El feminismo sin adjetivos: ‘Siempre han hablado por nosotras’, de Najat El Hachmi

Por Silvia Rubio Taberné

@Silvia84

Cuando digo feminismo, cuando digo libertad, me refiero a vivir sin que me releguen a un segundo plano, sin que mi existencia, mi opinión, mi placer y mi dolor valgan menos que la existencia, la opinión, el placer y el dolor de mis hermanos hombres.

Najat el Hachmi

“Cuando digo feminismo, cuando digo libertad, me refiero a vivir sin que me releguen a un segundo plano, sin que mi existencia, mi opinión, mi placer y mi dolor valgan menos que la existencia, la opinión, el placer y el dolor de mis hermanos hombres”. Con estas palabras comienza el alegato de Siempre han hablado por nosotras, unas palabras que de lógicas, en esta época de posverdad, se les buscan dobles sentidos y mil ‘peros’, más si quien las escribe es una hija de emigrantes marroquíes.

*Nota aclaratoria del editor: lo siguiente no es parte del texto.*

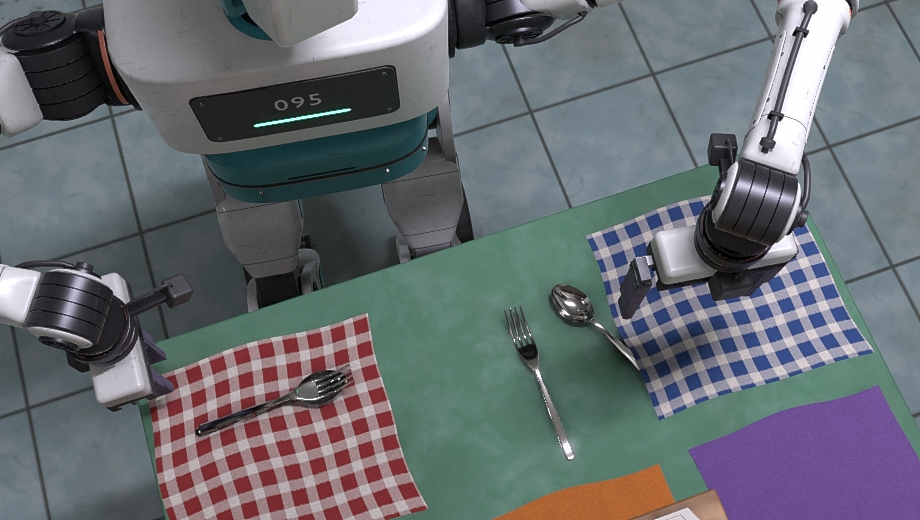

Najat El Hachmi se aleja de la literatura a la que nos tenía acostumbradas a sus lectoras para escribir este breve ensayo sencillo, directo… muy directo, un bofetón, en realidad. Siempre han hablado por nosotras sigue la estela de otras grandes feministas como Huda Shaarawi, Nawal el Saadawi, Wassyla Tamzali o Mona Eltahawy, pero también de Rosa Luxemburgo o Mary Wollstonecraft. Su feminismo es universal y sus influencias no se cierran a fronteras de ningún tipo: la búsqueda de la igualdad es la misma para una mujer en España o en Marruecos.

Su feminismo es universal y sus influencias no se cierran a fronteras de ningún tipo: la búsqueda de la igualdad es la misma para una mujer en España o en Marruecos.

La diferencia principal con todas ellas es que El Hachmi parte de su propia vivencia para interpelar a las mujeres de familias emigradas en Europa, así como a las nuevas conversas a las que recomiendo una lectura sincera y sosegada para contestar a las preguntas que plantea el libro. De todos los temas tratados, caben destacar algunos puntos, trending topic últimamente. 

La autora dedica capítulos al llamado feminismo islámico y, enlazado a ello, la crítica de moda del colonialismo blanco, a saber, “las blancas te dicen como pensar”. Hachmi no se anda con rodeos: “Según esta corriente, hay un feminismo llamado blanco occidental, que más que una propuesta de emancipación es un instrumento de dominación colonial. Tras años de lucha contra el racismo biologicista que sentó las bases de las diferencias raciales, resulta que ahora se nos vuelve a colocar en compartimentos separados por vía del activismo anticolonial: si eres negra aquí; si eres musulmana, para allá; si eres blanca más vale que te calles porque eres una privilegiada”.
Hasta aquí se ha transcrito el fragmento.